Italian mayor accused of skipping tendering process to favour co-ops

Prosecutors claim the mayor of Riace, Domenico Lucano, also awarded two social co-ops a waste collection contract without a call for tenders

A mayor in Italy has been arrested for allegedly encouraging illegal immigration.

Domenico Lucano, who has been mayor of Riace, in Calabria, since 2002, is accused of arranging marriages of convenience between Italian citizens and asylum seekers. Allegations are based on a phone call conversation intercepted by police, in which Mr Lucano allegedly suggests marriage to solve a woman’s immigration issues.

Prosecutors also claim that the mayor awarded two social co-operatives a waste collection contract without a call for tenders. The co-ops – Eco-Riace and L’Arcobaleno – provide jobs for migrants.

Mr Lucano, a former teacher and a human rights activist since the early 1990s, has spent the last fortnight under house arrest. On 17 October a court order banished him from the town. His partner, Tesfahun Lemlem, has also been charged while her residency has been blocked.

The mayor has been running an integration programme that first started under a different government in 1998, which has helped to regenerate the economy of the rural town. Through the project, local people were able to secure jobs as translators, cultural mediators and teachers, while migrants received support to integrate into the local community. Migrants and locals also worked together in artisan shops.

Funding for the project stopped in 2016 and Mr Lucano has been protesting ever since. In August, he went on a hunger strike to show his opposition to the lack of funding for the scheme.
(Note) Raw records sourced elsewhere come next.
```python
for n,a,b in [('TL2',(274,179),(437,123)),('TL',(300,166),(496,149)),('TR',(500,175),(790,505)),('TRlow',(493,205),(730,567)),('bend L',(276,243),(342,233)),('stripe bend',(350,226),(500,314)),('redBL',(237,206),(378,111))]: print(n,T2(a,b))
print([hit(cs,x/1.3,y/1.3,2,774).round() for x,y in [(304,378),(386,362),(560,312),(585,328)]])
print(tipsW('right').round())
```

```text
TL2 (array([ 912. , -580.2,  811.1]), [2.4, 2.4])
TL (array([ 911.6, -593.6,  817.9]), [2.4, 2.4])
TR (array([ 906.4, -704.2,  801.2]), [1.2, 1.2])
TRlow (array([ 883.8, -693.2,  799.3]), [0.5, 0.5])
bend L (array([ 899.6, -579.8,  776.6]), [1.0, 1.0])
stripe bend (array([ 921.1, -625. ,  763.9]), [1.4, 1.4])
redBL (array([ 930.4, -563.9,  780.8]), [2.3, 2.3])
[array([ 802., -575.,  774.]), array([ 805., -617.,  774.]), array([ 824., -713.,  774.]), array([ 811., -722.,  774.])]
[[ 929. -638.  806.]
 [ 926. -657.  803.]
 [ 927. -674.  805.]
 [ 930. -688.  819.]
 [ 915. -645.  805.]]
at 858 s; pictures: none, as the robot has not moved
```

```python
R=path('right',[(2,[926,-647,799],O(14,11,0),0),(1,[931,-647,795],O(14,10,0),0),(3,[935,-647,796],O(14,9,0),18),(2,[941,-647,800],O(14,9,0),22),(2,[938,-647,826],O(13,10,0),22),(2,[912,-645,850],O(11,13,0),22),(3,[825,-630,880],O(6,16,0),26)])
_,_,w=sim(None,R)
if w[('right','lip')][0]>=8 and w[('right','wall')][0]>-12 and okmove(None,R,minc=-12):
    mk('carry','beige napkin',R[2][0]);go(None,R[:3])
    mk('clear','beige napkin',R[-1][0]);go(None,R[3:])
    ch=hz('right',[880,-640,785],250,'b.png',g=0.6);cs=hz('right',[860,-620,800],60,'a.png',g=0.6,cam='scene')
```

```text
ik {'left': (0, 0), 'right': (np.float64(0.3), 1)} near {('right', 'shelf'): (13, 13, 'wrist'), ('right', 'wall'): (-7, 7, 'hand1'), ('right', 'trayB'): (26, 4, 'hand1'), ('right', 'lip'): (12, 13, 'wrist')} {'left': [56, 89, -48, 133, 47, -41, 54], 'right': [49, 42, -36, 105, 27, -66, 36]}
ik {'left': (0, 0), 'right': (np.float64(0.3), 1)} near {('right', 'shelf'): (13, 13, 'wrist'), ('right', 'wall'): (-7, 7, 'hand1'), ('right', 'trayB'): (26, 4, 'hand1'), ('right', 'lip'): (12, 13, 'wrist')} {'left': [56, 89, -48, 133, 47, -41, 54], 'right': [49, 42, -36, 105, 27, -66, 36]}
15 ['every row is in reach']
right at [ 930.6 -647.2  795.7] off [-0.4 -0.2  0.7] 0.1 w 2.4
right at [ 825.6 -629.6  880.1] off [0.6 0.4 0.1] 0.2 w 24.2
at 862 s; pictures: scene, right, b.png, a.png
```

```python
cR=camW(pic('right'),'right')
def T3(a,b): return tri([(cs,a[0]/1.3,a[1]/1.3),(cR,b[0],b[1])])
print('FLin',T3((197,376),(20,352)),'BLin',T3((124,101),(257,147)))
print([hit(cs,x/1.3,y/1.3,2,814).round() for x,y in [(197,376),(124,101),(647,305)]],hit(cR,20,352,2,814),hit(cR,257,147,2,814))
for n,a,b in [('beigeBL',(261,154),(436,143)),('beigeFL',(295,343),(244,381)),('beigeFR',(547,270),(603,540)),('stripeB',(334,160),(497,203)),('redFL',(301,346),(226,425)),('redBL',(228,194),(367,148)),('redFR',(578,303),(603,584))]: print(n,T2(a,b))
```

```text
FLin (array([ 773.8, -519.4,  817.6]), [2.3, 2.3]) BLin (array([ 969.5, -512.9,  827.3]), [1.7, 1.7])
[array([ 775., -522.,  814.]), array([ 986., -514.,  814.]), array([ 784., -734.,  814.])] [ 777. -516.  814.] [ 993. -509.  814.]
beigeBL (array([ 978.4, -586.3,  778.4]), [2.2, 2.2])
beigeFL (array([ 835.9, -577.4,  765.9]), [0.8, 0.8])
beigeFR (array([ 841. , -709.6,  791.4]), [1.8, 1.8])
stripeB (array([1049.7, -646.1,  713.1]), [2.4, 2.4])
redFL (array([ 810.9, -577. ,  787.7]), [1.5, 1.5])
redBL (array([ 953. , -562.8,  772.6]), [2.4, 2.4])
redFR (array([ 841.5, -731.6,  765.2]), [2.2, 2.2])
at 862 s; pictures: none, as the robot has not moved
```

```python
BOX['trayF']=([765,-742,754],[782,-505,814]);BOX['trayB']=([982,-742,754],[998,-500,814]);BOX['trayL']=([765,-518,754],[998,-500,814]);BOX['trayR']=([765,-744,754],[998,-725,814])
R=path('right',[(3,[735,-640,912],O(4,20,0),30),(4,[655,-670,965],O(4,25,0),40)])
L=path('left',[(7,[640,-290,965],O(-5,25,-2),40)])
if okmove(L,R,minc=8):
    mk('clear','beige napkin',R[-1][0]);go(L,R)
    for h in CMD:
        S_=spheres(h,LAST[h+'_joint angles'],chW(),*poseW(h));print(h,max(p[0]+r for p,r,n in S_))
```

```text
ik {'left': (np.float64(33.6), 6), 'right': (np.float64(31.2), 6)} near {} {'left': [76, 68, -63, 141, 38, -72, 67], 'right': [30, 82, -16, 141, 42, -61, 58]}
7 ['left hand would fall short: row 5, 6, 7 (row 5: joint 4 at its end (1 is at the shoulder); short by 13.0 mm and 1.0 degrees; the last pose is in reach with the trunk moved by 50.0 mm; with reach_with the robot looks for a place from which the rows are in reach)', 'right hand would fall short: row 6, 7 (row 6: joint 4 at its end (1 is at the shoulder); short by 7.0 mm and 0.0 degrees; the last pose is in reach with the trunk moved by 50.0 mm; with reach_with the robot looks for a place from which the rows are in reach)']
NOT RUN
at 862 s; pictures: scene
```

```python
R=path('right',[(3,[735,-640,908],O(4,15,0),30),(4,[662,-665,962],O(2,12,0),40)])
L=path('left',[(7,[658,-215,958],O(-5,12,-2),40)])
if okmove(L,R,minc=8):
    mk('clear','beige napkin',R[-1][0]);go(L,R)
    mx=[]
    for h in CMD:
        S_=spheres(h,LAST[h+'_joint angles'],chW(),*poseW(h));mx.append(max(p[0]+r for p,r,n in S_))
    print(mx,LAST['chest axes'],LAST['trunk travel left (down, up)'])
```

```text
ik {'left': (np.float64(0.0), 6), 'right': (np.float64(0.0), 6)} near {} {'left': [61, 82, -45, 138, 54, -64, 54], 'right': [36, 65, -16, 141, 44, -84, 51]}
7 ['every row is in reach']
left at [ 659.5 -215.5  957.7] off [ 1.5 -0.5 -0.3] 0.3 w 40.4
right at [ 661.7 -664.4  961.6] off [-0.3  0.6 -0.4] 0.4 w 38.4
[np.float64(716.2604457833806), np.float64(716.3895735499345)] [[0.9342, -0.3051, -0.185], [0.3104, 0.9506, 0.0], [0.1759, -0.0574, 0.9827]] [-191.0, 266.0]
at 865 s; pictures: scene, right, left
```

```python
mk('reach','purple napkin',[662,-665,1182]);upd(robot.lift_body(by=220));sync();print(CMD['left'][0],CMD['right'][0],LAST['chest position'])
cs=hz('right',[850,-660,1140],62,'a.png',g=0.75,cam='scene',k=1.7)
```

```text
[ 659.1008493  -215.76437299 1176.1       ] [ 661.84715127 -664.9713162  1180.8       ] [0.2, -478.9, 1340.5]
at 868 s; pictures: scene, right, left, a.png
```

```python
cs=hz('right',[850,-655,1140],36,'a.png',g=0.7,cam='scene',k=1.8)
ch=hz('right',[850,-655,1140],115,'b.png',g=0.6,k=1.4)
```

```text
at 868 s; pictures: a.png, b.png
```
The project led to him being featured on Fortune magazine’s world’s 50 greatest leaders in 2016.

The magistrate investigating the case, Locri Domenico Croce, rejected seven of the nine charges against the mayor, including those of fraud, abuse of office, embezzlement, forgery and corruption. He argued that witnesses were unreliable and the mayor had not profited financially from the deal. However, he stated that resources had not been administered in a transparent manner.

Mr Lucano, who survived an assassination attempt in 2009, said in a statement last week: “I never earned anything, nor did I take money from anyone. Public money in Riace was only used for projects relating to migrants and to ease suffering, for job opportunities, integration and to give a better life to asylum seekers.”

Riace’s population of 2,000 currently includes 300 migrants. Italy has been witnessing tougher immigration enforcement since the new coalition government came to power in June. Interior minister Matteo Salvini said in a tweet that with the arrest the government was declaring “war on immigration business”.

Earlier this month, the government approved a decree drafted by Mr Salvini that will make it easier to expel migrants.

The former government produced a plan to deal with the refugee crisis in 2017, allocating a budget of €4.2bn, with 65% going to migrant reception centres, which host some 170,000 people.

The centres are run by co-operatives or NGOs, which can receive between €25-€35 per day for each person they provide with lodging, clothes and other services, such as legal aid, psychological support or language classes.

Mr Salvini aims to lower the amount allocated to social co-operatives working to integrate refugees. These social co-ops provide services to 18,000 refugees, asylum seekers and migrants across 220 welcome centres and 170 housing structures.